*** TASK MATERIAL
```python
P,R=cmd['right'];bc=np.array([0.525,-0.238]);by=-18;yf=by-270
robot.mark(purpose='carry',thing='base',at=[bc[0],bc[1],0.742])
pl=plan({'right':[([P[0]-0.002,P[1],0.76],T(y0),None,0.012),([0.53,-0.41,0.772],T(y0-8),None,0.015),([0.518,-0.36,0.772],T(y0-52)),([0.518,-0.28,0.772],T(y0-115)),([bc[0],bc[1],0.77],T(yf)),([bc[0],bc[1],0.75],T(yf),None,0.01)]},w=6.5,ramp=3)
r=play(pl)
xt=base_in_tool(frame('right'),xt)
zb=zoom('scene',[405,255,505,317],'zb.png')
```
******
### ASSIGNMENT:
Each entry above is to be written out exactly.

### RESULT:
```python
P,R=cmd['right'];bc=np.array([0.525,-0.238]);by=-18;yf=by-270
robot.mark(purpose='carry',thing='base',at=[bc[0],bc[1],0.742])
pl=plan({'right':[([P[0]-0.002,P[1],0.76],T(y0),None,0.012),([0.53,-0.41,0.772],T(y0-8),None,0.015),([0.518,-0.36,0.772],T(y0-52)),([0.518,-0.28,0.772],T(y0-115)),([bc[0],bc[1],0.77],T(yf)),([bc[0],bc[1],0.75],T(yf),None,0.01)]},w=6.5,ramp=3)
r=play(pl)
xt=base_in_tool(frame('right'),xt)
zb=zoom('scene',[405,255,505,317],'zb.png')
```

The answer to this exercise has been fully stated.